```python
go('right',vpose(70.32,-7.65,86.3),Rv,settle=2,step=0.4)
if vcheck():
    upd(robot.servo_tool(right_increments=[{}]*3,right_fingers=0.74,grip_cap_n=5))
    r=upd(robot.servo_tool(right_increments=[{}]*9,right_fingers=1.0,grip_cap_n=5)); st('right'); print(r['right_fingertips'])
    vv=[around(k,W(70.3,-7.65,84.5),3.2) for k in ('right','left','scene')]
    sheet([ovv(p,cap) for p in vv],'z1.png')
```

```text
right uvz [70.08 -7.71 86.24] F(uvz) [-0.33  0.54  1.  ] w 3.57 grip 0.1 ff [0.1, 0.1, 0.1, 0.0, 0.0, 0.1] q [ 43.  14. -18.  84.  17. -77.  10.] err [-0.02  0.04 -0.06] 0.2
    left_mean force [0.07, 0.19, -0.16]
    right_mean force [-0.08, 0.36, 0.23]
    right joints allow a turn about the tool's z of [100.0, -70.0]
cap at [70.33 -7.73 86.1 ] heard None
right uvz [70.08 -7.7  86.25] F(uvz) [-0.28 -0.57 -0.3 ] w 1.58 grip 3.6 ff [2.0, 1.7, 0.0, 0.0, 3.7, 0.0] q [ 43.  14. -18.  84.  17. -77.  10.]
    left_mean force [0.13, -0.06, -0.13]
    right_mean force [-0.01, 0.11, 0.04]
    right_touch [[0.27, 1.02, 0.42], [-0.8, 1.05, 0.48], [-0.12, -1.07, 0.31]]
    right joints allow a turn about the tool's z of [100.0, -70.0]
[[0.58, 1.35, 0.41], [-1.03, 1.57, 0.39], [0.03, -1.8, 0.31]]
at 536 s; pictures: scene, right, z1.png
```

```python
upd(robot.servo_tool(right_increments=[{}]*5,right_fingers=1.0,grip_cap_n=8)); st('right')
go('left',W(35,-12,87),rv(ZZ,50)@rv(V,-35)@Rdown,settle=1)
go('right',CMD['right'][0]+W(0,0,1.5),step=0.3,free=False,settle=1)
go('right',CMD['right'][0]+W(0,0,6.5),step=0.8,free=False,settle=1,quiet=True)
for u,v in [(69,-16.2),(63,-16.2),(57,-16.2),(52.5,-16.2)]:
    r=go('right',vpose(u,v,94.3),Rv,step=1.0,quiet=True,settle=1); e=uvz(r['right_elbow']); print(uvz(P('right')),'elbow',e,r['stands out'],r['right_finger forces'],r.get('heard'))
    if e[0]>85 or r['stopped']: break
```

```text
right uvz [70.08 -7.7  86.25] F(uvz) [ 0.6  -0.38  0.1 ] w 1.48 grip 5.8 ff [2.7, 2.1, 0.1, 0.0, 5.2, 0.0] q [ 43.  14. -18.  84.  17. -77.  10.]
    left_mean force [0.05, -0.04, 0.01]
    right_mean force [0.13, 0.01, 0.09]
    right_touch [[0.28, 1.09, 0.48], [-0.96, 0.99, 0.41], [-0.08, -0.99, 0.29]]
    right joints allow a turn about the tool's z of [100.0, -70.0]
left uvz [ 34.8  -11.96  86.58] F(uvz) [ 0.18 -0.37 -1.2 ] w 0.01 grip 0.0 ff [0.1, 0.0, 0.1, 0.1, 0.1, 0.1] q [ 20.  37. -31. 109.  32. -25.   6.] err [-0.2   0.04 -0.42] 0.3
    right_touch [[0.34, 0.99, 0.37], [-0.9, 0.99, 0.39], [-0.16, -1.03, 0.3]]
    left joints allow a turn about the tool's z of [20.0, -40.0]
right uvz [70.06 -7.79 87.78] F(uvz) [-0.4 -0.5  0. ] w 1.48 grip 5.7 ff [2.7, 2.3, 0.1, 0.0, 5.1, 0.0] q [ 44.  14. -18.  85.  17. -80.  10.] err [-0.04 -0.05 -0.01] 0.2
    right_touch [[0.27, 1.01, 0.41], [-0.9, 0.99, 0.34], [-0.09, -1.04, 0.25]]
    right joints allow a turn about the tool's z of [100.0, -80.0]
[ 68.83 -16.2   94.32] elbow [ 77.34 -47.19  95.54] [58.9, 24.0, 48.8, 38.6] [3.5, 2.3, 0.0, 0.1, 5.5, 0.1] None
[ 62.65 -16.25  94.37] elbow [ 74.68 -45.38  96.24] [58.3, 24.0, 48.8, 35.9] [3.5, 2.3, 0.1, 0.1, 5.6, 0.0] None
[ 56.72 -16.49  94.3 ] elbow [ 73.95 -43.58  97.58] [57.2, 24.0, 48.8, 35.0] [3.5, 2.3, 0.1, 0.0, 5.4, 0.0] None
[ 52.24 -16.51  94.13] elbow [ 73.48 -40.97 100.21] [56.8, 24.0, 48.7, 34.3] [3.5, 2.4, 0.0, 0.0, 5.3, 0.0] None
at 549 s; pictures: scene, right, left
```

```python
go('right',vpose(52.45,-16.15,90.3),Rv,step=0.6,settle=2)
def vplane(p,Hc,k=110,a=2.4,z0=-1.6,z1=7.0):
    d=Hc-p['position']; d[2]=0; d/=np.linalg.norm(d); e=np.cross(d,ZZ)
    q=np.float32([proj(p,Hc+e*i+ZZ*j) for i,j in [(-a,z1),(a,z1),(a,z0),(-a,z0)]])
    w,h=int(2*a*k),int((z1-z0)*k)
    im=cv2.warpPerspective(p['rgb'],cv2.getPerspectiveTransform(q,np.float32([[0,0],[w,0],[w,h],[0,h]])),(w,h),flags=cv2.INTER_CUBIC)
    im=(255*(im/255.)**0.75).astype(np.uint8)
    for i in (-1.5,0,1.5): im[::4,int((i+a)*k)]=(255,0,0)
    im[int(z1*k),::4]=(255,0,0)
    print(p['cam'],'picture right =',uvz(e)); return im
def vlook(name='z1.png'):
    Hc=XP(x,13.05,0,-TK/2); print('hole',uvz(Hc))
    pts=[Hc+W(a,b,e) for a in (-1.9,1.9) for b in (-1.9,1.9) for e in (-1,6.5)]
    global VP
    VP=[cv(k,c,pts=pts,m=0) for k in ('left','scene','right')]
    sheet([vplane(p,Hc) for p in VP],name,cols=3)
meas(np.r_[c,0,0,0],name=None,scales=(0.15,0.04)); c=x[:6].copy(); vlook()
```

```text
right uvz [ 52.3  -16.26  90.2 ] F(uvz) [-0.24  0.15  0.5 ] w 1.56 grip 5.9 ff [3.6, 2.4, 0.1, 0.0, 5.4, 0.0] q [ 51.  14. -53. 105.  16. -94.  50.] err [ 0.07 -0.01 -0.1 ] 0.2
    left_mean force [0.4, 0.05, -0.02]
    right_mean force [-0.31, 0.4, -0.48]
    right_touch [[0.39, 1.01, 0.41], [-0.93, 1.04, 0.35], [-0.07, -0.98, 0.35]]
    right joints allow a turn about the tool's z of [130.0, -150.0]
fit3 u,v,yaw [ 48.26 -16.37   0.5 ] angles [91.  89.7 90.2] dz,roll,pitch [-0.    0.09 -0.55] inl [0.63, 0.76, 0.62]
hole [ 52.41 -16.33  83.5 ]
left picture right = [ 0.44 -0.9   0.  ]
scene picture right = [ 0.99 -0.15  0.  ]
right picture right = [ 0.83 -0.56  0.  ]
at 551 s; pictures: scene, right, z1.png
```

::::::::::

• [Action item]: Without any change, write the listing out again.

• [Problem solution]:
```python
go('right',vpose(70.32,-7.65,86.3),Rv,settle=2,step=0.4)
if vcheck():
    upd(robot.servo_tool(right_increments=[{}]*3,right_fingers=0.74,grip_cap_n=5))
    r=upd(robot.servo_tool(right_increments=[{}]*9,right_fingers=1.0,grip_cap_n=5)); st('right'); print(r['right_fingertips'])
    vv=[around(k,W(70.3,-7.65,84.5),3.2) for k in ('right','left','scene')]
    sheet([ovv(p,cap) for p in vv],'z1.png')
```

```text
right uvz [70.08 -7.71 86.24] F(uvz) [-0.33  0.54  1.  ] w 3.57 grip 0.1 ff [0.1, 0.1, 0.1, 0.0, 0.0, 0.1] q [ 43.  14. -18.  84.  17. -77.  10.] err [-0.02  0.04 -0.06] 0.2
    left_mean force [0.07, 0.19, -0.16]
    right_mean force [-0.08, 0.36, 0.23]
    right joints allow a turn about the tool's z of [100.0, -70.0]
cap at [70.33 -7.73 86.1 ] heard None
right uvz [70.08 -7.7  86.25] F(uvz) [-0.28 -0.57 -0.3 ] w 1.58 grip 3.6 ff [2.0, 1.7, 0.0, 0.0, 3.7, 0.0] q [ 43.  14. -18.  84.  17. -77.  10.]
    left_mean force [0.13, -0.06, -0.13]
    right_mean force [-0.01, 0.11, 0.04]
    right_touch [[0.27, 1.02, 0.42], [-0.8, 1.05, 0.48], [-0.12, -1.07, 0.31]]
    right joints allow a turn about the tool's z of [100.0, -70.0]
[[0.58, 1.35, 0.41], [-1.03, 1.57, 0.39], [0.03, -1.8, 0.31]]
at 536 s; pictures: scene, right, z1.png
```

```python
upd(robot.servo_tool(right_increments=[{}]*5,right_fingers=1.0,grip_cap_n=8)); st('right')
go('left',W(35,-12,87),rv(ZZ,50)@rv(V,-35)@Rdown,settle=1)
go('right',CMD['right'][0]+W(0,0,1.5),step=0.3,free=False,settle=1)
go('right',CMD['right'][0]+W(0,0,6.5),step=0.8,free=False,settle=1,quiet=True)
for u,v in [(69,-16.2),(63,-16.2),(57,-16.2),(52.5,-16.2)]:
    r=go('right',vpose(u,v,94.3),Rv,step=1.0,quiet=True,settle=1); e=uvz(r['right_elbow']); print(uvz(P('right')),'elbow',e,r['stands out'],r['right_finger forces'],r.get('heard'))
    if e[0]>85 or r['stopped']: break
```

```text
right uvz [70.08 -7.7  86.25] F(uvz) [ 0.6  -0.38  0.1 ] w 1.48 grip 5.8 ff [2.7, 2.1, 0.1, 0.0, 5.2, 0.0] q [ 43.  14. -18.  84.  17. -77.  10.]
    left_mean force [0.05, -0.04, 0.01]
    right_mean force [0.13, 0.01, 0.09]
    right_touch [[0.28, 1.09, 0.48], [-0.96, 0.99, 0.41], [-0.08, -0.99, 0.29]]
    right joints allow a turn about the tool's z of [100.0, -70.0]
left uvz [ 34.8  -11.96  86.58] F(uvz) [ 0.18 -0.37 -1.2 ] w 0.01 grip 0.0 ff [0.1, 0.0, 0.1, 0.1, 0.1, 0.1] q [ 20.  37. -31. 109.  32. -25.   6.] err [-0.2   0.04 -0.42] 0.3
    right_touch [[0.34, 0.99, 0.37], [-0.9, 0.99, 0.39], [-0.16, -1.03, 0.3]]
    left joints allow a turn about the tool's z of [20.0, -40.0]
right uvz [70.06 -7.79 87.78] F(uvz) [-0.4 -0.5  0. ] w 1.48 grip 5.7 ff [2.7, 2.3, 0.1, 0.0, 5.1, 0.0] q [ 44.  14. -18.  85.  17. -80.  10.] err [-0.04 -0.05 -0.01] 0.2
    right_touch [[0.27, 1.01, 0.41], [-0.9, 0.99, 0.34], [-0.09, -1.04, 0.25]]
    right joints allow a turn about the tool's z of [100.0, -80.0]
[ 68.83 -16.2   94.32] elbow [ 77.34 -47.19  95.54] [58.9, 24.0, 48.8, 38.6] [3.5, 2.3, 0.0, 0.1, 5.5, 0.1] None
[ 62.65 -16.25  94.37] elbow [ 74.68 -45.38  96.24] [58.3, 24.0, 48.8, 35.9] [3.5, 2.3, 0.1, 0.1, 5.6, 0.0] None
[ 56.72 -16.49  94.3 ] elbow [ 73.95 -43.58  97.58] [57.2, 24.0, 48.8, 35.0] [3.5, 2.3, 0.1, 0.0, 5.4, 0.0] None
[ 52.24 -16.51  94.13] elbow [ 73.48 -40.97 100.21] [56.8, 24.0, 48.7, 34.3] [3.5, 2.4, 0.0, 0.0, 5.3, 0.0] None
at 549 s; pictures: scene, right, left
```

```python
go('right',vpose(52.45,-16.15,90.3),Rv,step=0.6,settle=2)
def vplane(p,Hc,k=110,a=2.4,z0=-1.6,z1=7.0):
    d=Hc-p['position']; d[2]=0; d/=np.linalg.norm(d); e=np.cross(d,ZZ)
    q=np.float32([proj(p,Hc+e*i+ZZ*j) for i,j in [(-a,z1),(a,z1),(a,z0),(-a,z0)]])
    w,h=int(2*a*k),int((z1-z0)*k)
    im=cv2.warpPerspective(p['rgb'],cv2.getPerspectiveTransform(q,np.float32([[0,0],[w,0],[w,h],[0,h]])),(w,h),flags=cv2.INTER_CUBIC)
    im=(255*(im/255.)**0.75).astype(np.uint8)
    for i in (-1.5,0,1.5): im[::4,int((i+a)*k)]=(255,0,0)
    im[int(z1*k),::4]=(255,0,0)
    print(p['cam'],'picture right =',uvz(e)); return im
def vlook(name='z1.png'):
    Hc=XP(x,13.05,0,-TK/2); print('hole',uvz(Hc))
    pts=[Hc+W(a,b,e) for a in (-1.9,1.9) for b in (-1.9,1.9) for e in (-1,6.5)]
    global VP
    VP=[cv(k,c,pts=pts,m=0) for k in ('left','scene','right')]
    sheet([vplane(p,Hc) for p in VP],name,cols=3)
meas(np.r_[c,0,0,0],name=None,scales=(0.15,0.04)); c=x[:6].copy(); vlook()
```

```text
right uvz [ 52.3  -16.26  90.2 ] F(uvz) [-0.24  0.15  0.5 ] w 1.56 grip 5.9 ff [3.6, 2.4, 0.1, 0.0, 5.4, 0.0] q [ 51.  14. -53. 105.  16. -94.  50.] err [ 0.07 -0.01 -0.1 ] 0.2
    left_mean force [0.4, 0.05, -0.02]
    right_mean force [-0.31, 0.4, -0.48]
    right_touch [[0.39, 1.01, 0.41], [-0.93, 1.04, 0.35], [-0.07, -0.98, 0.35]]
    right joints allow a turn about the tool's z of [130.0, -150.0]
fit3 u,v,yaw [ 48.26 -16.37   0.5 ] angles [91.  89.7 90.2] dz,roll,pitch [-0.    0.09 -0.55] inl [0.63, 0.76, 0.62]
hole [ 52.41 -16.33  83.5 ]
left picture right = [ 0.44 -0.9   0.  ]
scene picture right = [ 0.99 -0.15  0.  ]
right picture right = [ 0.83 -0.56  0.  ]
at 551 s; pictures: scene, right, z1.png
```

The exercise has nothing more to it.